Р в ММК. О понятии творческой деятельности - 2

Mar 31, 2018 14:51

Начало - здесь. А конец этого цельного куска - тут (все не вместилось).

3.4. Как показывает история формальной и математической логики, а также строение самого принципа оформления, принятие этого принципа означает, по крайней мере потенциально, выход за пределы предмета «сознания». Если мы установили соответствие между содержанием какой-то системы акта сознания и знаковой формой, фиксирующей эти содержания, то мы получаем возможность в дальнейшем от интроспективного анализа содержаний сознания перейти к экстраспективному анализу знаковых форм. На этом пути и достигается объективность научного анализа. Однако это же и означает выход из предмета сознания, ибо описанная выше неразличимость в предметной форме естественного превращения и объектного преобразования лишает нас возможности выделить в знаковой форме знания специфические черты соответствующего ему содержания сознания и самого сознания. На более развитой точке зрения мы, конечно, можем саму возможность оформления рассмотреть как свойство сознания и ввести понятие, аналогичное абстрактному содержанию у Маркса. Однако это означает только одно: что мы сознательно вернулись в предмет сознания.

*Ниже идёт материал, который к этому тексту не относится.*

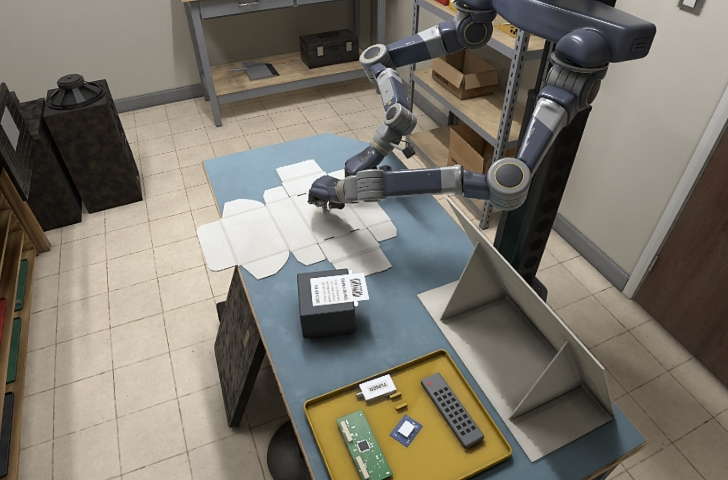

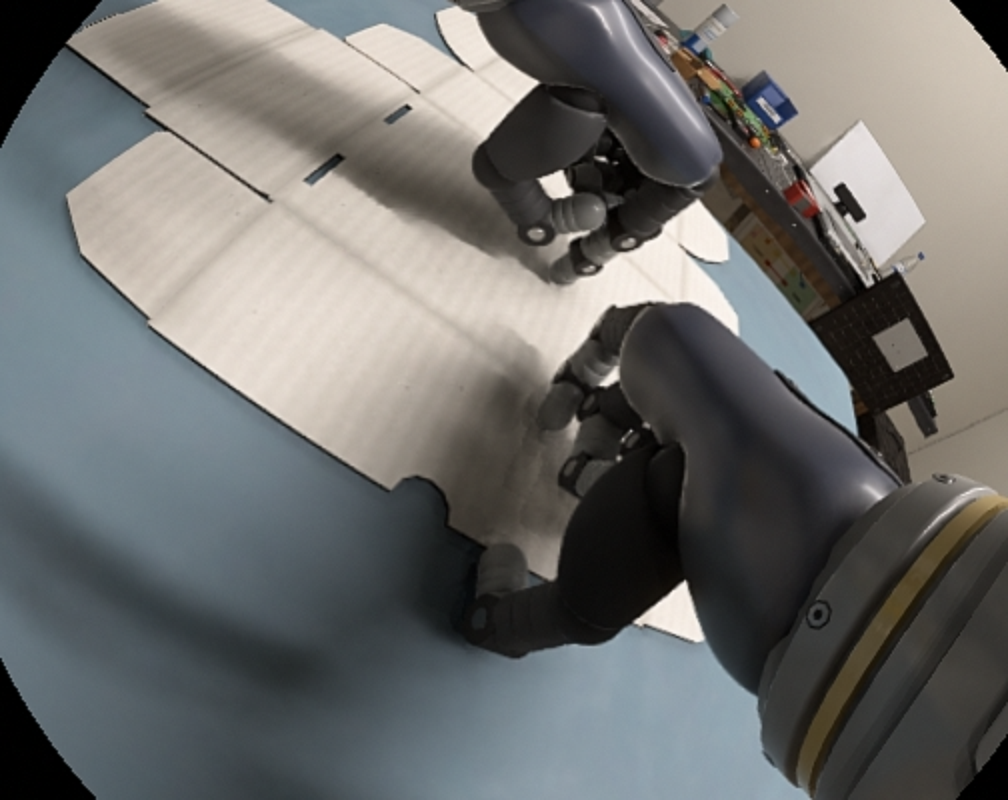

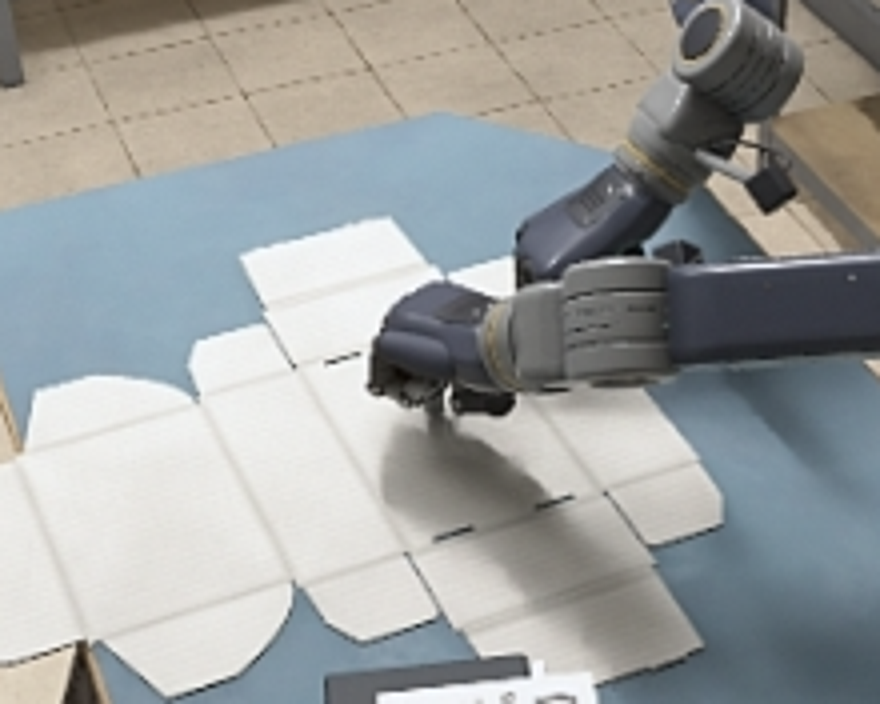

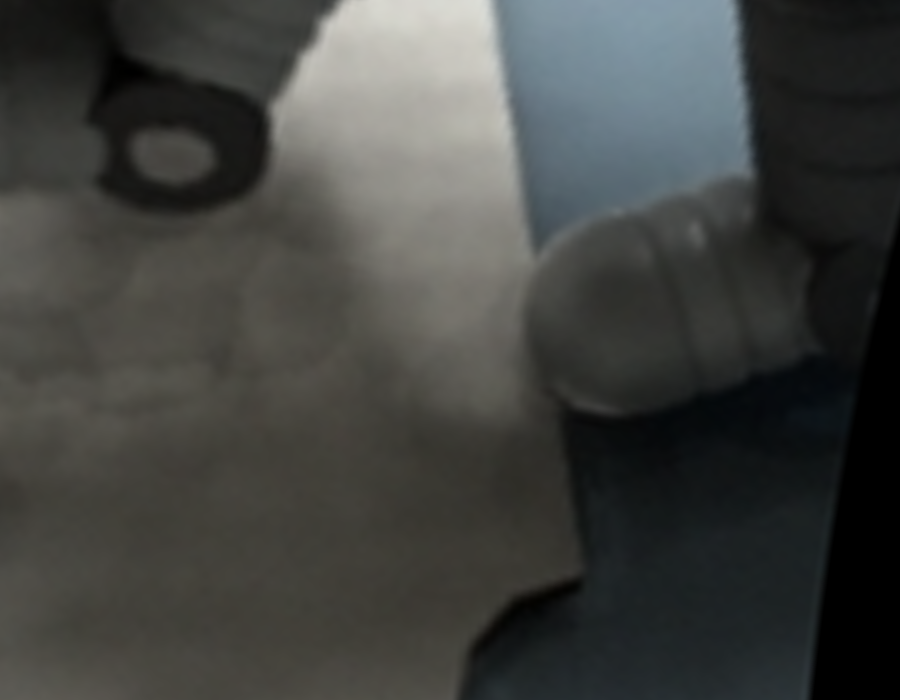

[[Да, все выделения - мои.
Поясняю то, на чем сам затормозился: ссылку на Маркса. Методу восхождения от абстрактного к конкретному, состоящий в синтезе абстрактных определений реальности, восстановлении связей между ними и тем самым воссоздании мыслью реальности в ее конкретности, был в ММК предметом обязательного усвоения и использования. Вот разъяснение этого метода Э.В.Ильенковым https://fil.wikireading.ru/5053, а вот - о нем у ГП (см. gp75d в http://www.mmk-documentum.ru/archive/e-lib). ОГ здесь имеет в виду выделение оформляемости содержаний в знаках как существенного признака сознания, как «такой "стороны" А, которая, хотя и существует в окружении других и в органической связи с ними, но, тем не менее может быть представлена как независимая от них, как существующая сама по себе, и одновременно является такой, что все остальные характеристики объекта Х зависят от нее и не могут быть выделены и представлены как «стороны объекта X, существующие независимо от "стороны" А»]].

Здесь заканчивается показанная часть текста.